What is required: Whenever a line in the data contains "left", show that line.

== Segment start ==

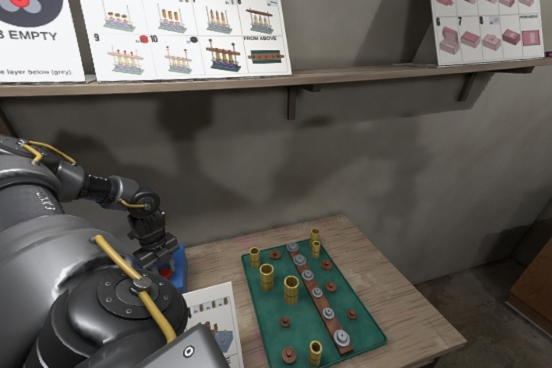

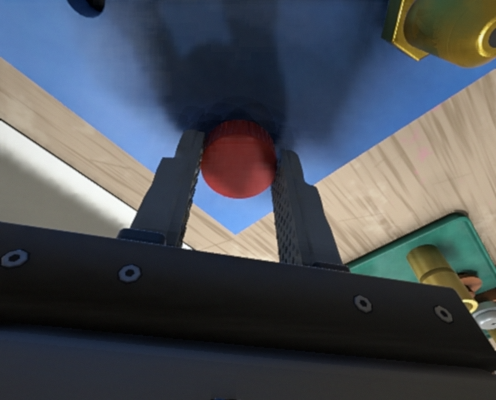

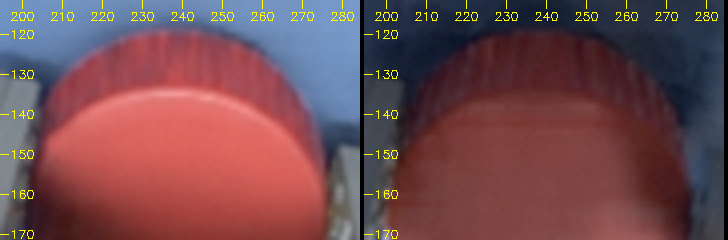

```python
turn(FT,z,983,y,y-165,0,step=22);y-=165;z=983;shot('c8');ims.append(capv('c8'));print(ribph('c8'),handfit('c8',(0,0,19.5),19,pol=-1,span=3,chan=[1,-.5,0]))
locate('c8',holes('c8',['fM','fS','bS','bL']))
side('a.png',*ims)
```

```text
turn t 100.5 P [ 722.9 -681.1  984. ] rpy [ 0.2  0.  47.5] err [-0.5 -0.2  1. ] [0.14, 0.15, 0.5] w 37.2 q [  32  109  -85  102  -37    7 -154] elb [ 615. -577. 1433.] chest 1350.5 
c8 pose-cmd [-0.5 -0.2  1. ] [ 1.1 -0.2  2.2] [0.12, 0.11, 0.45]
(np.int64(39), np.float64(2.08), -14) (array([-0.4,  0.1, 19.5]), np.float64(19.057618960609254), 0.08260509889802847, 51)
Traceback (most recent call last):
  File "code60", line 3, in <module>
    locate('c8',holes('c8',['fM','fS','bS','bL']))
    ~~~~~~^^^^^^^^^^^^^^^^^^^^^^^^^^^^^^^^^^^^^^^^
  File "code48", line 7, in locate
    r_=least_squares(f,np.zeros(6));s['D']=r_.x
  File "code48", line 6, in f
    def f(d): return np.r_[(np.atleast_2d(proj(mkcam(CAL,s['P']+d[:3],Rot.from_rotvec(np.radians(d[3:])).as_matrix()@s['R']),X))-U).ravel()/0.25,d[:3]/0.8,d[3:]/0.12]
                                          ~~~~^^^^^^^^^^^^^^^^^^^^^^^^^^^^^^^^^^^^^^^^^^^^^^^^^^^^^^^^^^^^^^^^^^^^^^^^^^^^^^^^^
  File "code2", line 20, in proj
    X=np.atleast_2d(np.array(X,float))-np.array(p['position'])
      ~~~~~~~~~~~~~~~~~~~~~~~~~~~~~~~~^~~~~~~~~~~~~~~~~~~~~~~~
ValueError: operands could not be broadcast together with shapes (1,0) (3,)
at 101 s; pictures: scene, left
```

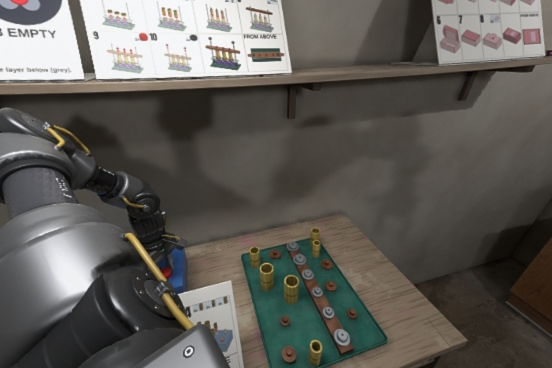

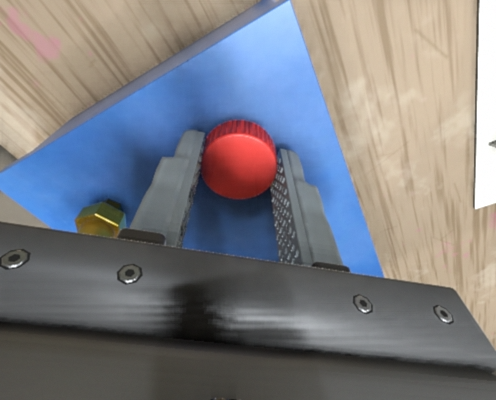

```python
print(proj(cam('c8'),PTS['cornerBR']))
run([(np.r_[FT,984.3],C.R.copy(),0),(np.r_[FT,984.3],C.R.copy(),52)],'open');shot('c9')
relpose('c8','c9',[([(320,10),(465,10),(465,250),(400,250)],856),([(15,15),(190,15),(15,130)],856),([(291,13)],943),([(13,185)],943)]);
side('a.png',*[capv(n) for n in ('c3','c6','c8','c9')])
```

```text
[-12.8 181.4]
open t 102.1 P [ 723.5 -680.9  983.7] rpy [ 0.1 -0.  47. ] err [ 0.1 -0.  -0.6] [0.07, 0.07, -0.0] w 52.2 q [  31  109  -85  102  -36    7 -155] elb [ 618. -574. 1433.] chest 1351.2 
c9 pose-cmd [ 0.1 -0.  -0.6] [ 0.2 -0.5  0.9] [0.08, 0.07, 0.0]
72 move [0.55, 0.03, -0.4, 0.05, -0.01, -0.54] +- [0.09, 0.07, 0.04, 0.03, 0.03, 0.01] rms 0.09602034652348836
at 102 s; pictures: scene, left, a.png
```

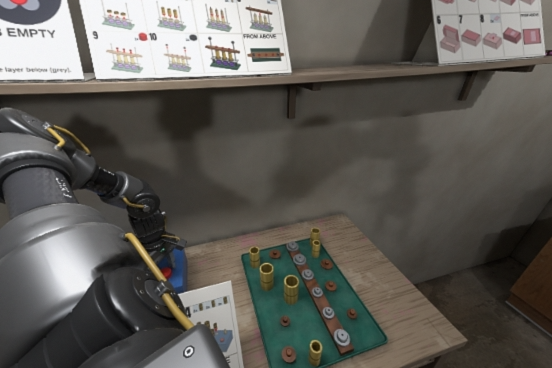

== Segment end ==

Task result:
at 101 s; pictures: scene, left
at 102 s; pictures: scene, left, a.png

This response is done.